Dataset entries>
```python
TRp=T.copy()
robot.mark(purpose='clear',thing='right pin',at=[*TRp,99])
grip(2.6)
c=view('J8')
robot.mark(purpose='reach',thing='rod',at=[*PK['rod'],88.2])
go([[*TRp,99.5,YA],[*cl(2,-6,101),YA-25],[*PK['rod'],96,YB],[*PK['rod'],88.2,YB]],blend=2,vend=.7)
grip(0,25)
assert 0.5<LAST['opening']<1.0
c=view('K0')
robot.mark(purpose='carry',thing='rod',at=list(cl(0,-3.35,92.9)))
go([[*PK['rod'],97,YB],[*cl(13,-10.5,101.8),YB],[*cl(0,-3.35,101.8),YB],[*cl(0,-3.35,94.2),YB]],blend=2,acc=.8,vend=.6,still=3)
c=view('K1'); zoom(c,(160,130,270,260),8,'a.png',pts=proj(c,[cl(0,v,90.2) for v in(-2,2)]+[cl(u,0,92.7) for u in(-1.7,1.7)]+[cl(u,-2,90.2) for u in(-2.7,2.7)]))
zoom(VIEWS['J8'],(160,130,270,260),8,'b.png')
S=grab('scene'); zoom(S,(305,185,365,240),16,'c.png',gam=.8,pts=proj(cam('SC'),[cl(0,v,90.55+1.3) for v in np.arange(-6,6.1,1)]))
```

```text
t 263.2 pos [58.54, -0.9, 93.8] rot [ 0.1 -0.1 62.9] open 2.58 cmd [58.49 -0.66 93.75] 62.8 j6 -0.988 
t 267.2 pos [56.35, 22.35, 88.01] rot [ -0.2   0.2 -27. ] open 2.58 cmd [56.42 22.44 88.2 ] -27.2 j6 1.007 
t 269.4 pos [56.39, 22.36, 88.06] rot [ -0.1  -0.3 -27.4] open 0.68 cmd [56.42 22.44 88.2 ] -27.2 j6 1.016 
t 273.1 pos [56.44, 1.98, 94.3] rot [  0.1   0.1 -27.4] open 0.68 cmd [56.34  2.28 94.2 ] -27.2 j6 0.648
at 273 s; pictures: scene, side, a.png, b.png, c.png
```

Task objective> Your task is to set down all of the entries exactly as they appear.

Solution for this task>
```python
TRp=T.copy()
robot.mark(purpose='clear',thing='right pin',at=[*TRp,99])
grip(2.6)
c=view('J8')
robot.mark(purpose='reach',thing='rod',at=[*PK['rod'],88.2])
go([[*TRp,99.5,YA],[*cl(2,-6,101),YA-25],[*PK['rod'],96,YB],[*PK['rod'],88.2,YB]],blend=2,vend=.7)
grip(0,25)
assert 0.5<LAST['opening']<1.0
c=view('K0')
robot.mark(purpose='carry',thing='rod',at=list(cl(0,-3.35,92.9)))
go([[*PK['rod'],97,YB],[*cl(13,-10.5,101.8),YB],[*cl(0,-3.35,101.8),YB],[*cl(0,-3.35,94.2),YB]],blend=2,acc=.8,vend=.6,still=3)
c=view('K1'); zoom(c,(160,130,270,260),8,'a.png',pts=proj(c,[cl(0,v,90.2) for v in(-2,2)]+[cl(u,0,92.7) for u in(-1.7,1.7)]+[cl(u,-2,90.2) for u in(-2.7,2.7)]))
zoom(VIEWS['J8'],(160,130,270,260),8,'b.png')
S=grab('scene'); zoom(S,(305,185,365,240),16,'c.png',gam=.8,pts=proj(cam('SC'),[cl(0,v,90.55+1.3) for v in np.arange(-6,6.1,1)]))
```

```text
t 263.2 pos [58.54, -0.9, 93.8] rot [ 0.1 -0.1 62.9] open 2.58 cmd [58.49 -0.66 93.75] 62.8 j6 -0.988 
t 267.2 pos [56.35, 22.35, 88.01] rot [ -0.2   0.2 -27. ] open 2.58 cmd [56.42 22.44 88.2 ] -27.2 j6 1.007 
t 269.4 pos [56.39, 22.36, 88.06] rot [ -0.1  -0.3 -27.4] open 0.68 cmd [56.42 22.44 88.2 ] -27.2 j6 1.016 
t 273.1 pos [56.44, 1.98, 94.3] rot [  0.1   0.1 -27.4] open 0.68 cmd [56.34  2.28 94.2 ] -27.2 j6 0.648
at 273 s; pictures: scene, side, a.png, b.png, c.png
```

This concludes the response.